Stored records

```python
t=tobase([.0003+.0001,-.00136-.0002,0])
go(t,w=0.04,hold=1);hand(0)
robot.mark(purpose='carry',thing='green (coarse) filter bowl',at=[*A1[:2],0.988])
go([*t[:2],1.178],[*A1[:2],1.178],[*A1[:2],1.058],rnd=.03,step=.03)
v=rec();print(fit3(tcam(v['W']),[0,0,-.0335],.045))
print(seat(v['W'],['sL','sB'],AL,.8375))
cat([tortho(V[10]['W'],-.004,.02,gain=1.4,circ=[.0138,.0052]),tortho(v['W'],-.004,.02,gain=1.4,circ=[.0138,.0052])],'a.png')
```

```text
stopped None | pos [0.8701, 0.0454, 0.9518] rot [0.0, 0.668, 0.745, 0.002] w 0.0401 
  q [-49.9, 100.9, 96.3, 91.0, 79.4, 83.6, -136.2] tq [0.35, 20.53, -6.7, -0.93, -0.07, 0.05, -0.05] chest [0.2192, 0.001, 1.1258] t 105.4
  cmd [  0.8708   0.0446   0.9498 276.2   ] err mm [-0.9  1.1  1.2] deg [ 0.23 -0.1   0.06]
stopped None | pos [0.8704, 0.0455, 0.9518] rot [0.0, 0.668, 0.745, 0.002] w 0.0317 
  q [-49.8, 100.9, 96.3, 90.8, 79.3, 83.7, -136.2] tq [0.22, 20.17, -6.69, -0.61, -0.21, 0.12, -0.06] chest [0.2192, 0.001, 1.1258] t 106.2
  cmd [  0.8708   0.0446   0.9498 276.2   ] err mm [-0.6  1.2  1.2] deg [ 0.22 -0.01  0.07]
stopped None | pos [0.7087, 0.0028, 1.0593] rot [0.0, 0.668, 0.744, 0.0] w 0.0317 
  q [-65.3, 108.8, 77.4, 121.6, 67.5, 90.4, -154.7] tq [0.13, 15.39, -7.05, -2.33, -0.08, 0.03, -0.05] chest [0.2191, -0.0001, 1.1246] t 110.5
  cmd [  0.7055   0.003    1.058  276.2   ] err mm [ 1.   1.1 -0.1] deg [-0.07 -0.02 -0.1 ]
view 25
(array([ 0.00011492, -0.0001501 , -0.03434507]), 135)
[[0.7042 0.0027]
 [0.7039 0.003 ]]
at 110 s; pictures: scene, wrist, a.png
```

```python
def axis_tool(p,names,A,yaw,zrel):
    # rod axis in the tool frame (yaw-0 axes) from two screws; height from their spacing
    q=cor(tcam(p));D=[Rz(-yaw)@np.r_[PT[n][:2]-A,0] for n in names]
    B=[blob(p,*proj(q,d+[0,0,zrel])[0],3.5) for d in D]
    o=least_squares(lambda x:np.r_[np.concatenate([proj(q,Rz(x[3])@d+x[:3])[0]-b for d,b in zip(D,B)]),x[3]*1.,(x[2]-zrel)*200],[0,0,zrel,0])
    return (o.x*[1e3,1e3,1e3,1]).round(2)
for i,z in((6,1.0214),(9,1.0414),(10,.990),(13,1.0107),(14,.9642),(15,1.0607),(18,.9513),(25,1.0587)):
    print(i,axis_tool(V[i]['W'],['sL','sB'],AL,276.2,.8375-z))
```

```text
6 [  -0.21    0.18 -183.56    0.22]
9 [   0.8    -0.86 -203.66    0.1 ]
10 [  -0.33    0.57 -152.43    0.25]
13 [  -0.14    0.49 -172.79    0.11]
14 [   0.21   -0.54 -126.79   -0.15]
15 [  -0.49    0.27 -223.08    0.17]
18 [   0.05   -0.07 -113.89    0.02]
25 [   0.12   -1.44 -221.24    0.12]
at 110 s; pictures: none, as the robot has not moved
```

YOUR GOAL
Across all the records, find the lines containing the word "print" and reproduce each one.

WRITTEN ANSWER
v=rec();print(fit3(tcam(v['W']),[0,0,-.0335],.045))
print(seat(v['W'],['sL','sB'],AL,.8375))
    print(i,axis_tool(V[i]['W'],['sL','sB'],AL,276.2,.8375-z))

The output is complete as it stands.